Amara smiles in spite of herself. She swings her feet onto the floor, wrapping the blanket round her shoulders. Beronice and Cressa are already out in the corridor, yawning and rubbing their eyes. The three of them head to Victoria’s cell. Amara glances up as she goes in. The painting of two lovers above the door shows the woman on top, a gift from Felix to his hardest-working whore.
“You woke us up!” Beronice says. Victoria is already dressed and styling her hair. It falls in a waterfall of curls about her shoulders. She does not look like a woman who has been up all night, indulging men and deflecting violence. Her eyes are sparkling at the prospect of a new day. Amara has never met anyone like Victoria.
“Where’s Dido?” Victoria asks. “She can’t have slept through you lazy lot yelling and complaining.”

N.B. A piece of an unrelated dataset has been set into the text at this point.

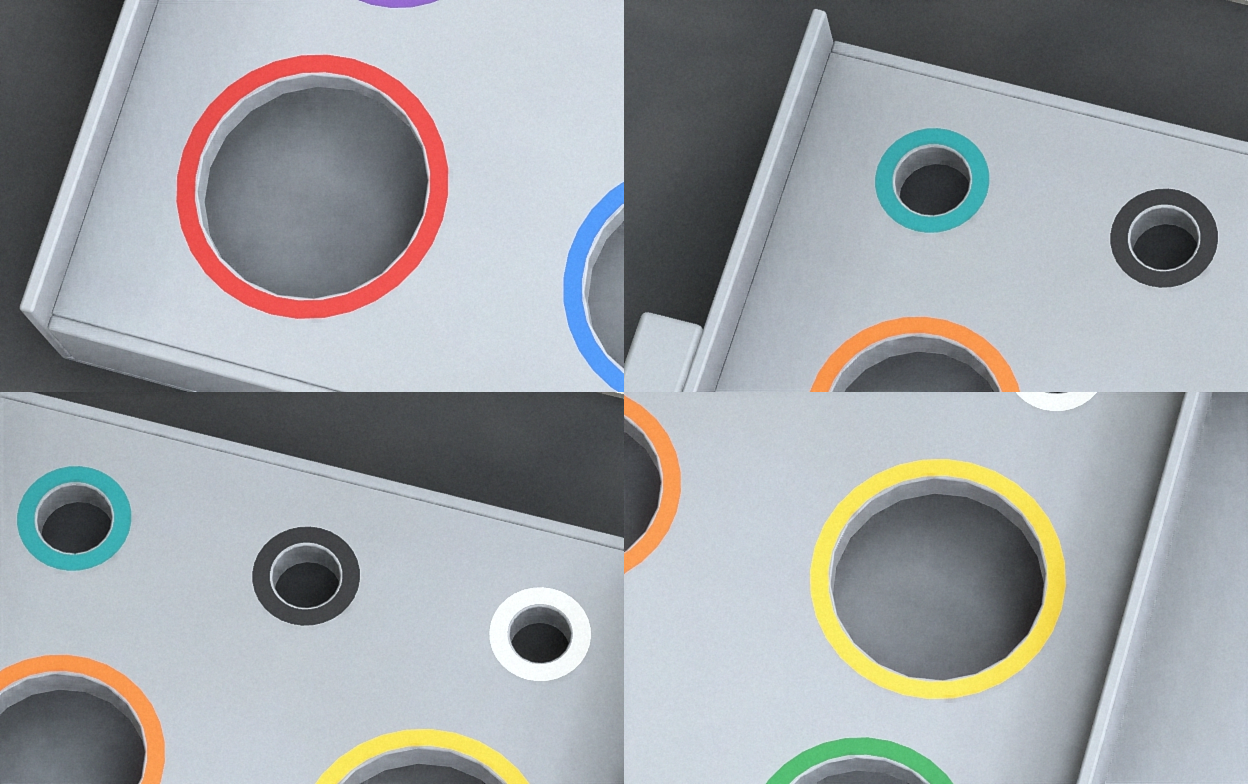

The four of them head to Dido’s cell. She is lying on the bed, her face to the wall. Cressa sits next to her, bends and kisses her on the forehead. It is not only Amara and Nicandrus who feel protective of Felix’s youngest she-wolf. “It’s morning sweetheart,” Cressa says.
Dido sits up. Her face is wet, and her eyes are red from crying. Cressa hugs her, stroking her back. “Were they shits?” she asks.

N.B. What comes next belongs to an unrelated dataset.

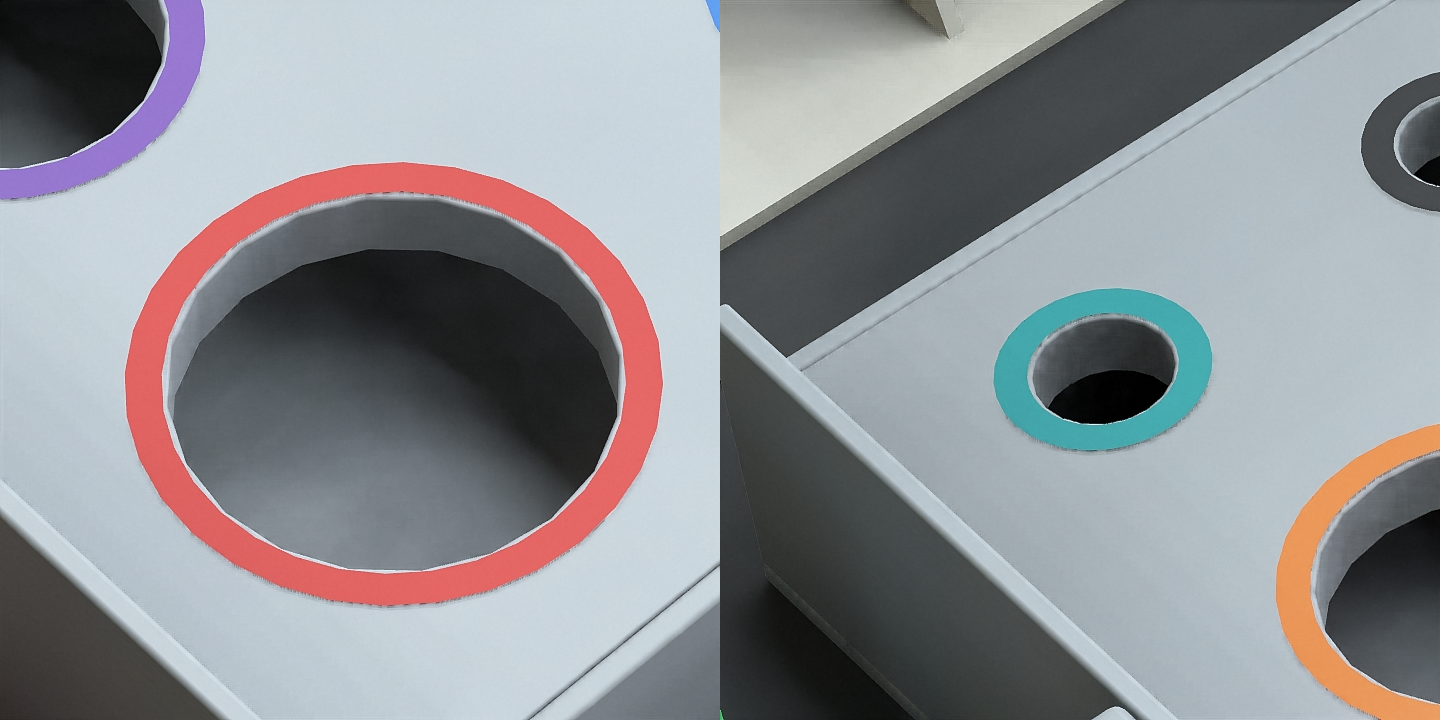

“One of them broke all the lamps,” Dido says, pointing to a pile of pottery shards that she’s swept into a corner. “He really frightened me.”
“Nasty, shitty little man.” Cressa’s voice wavers and for a moment Amara thinks she is going to struggle to keep her composure.

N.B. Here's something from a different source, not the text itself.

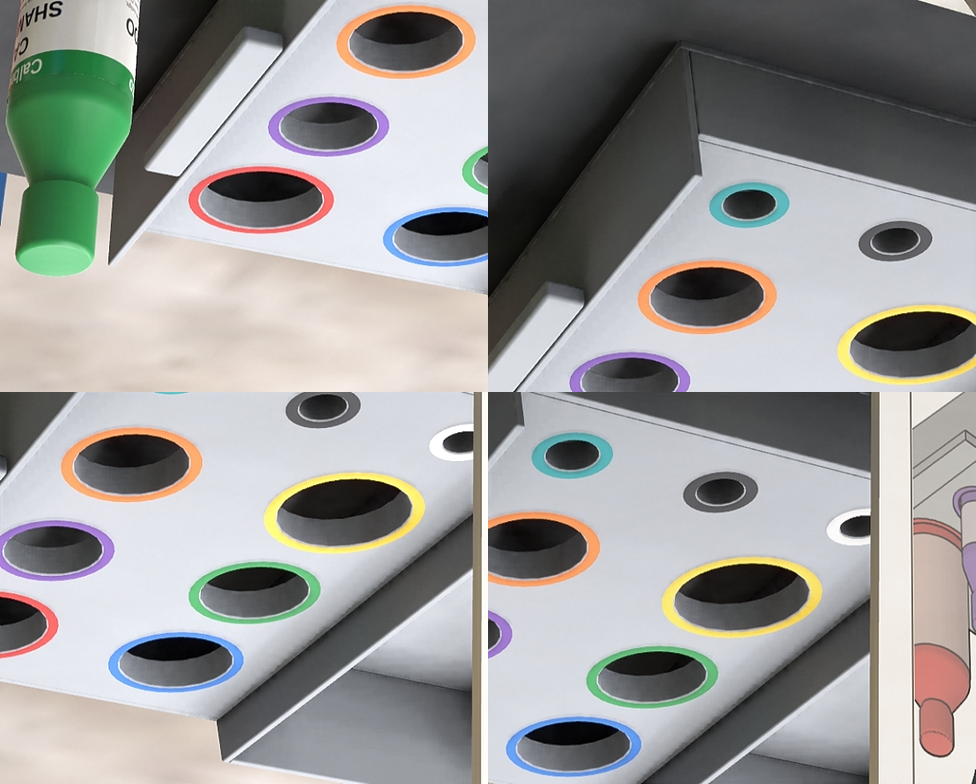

Victoria sits on the other side of Dido, quickly taking over. “You can’t let him bother you,” she says, smiling. “Not Mr GarlicFarticus.”
“What a stupid name,” says Beronice, looking doubtful. “He can’t really be called that.”
“But he is!” Victoria insists, her face solemn. “It’s Mr GarlicFarticus who runs that fast-food place near the baths!”
“He was kind of smelly.” Dido looks a little brighter as she starts to play the game.
“And garlicky. And farty.” Victoria nods. “Yes, definitely him. Mr GarlicFarticus.”
“I never knew he was called that,” Beronice says, wonderingly. “I thought he was called Manlius.”
“Of course it was Manlius, you idiot!” Cressa snorts.
They all laugh. Even Beronice smiles. Amara wonders for a moment if she might have played dumb on purpose.
“I think we should write him a message on the wall,” Victoria says. “In case he ever comes back.” She bends down and hands a shard of pottery to Amara. “What shall we say? I know! Thrust SLOWLY.”
“Shall I write it in Greek?” Amara asks.
“What’s the point in that?” Victoria retorts. “We want the smelly idiot to read it, don’t we?”
Amara scratches the motto on the wall. They all sit looking at it when she’s finished, smirking with satisfaction.
“I’ll tell you who does thrust slowly,” Beronice says, her face sly. She pauses, making sure all four are giving her their full attention.
“Go on then,” Cressa says. “Who is this Apollo?”
“Gallus.” Beronice beams. “I love him.”
“Gallus?” Victoria shrieks. “He’s a terrible lay!”
“You’ve not even slept with him!” Beronice says, wounded. She looks round at her friends’ embarrassed faces. “Have you?”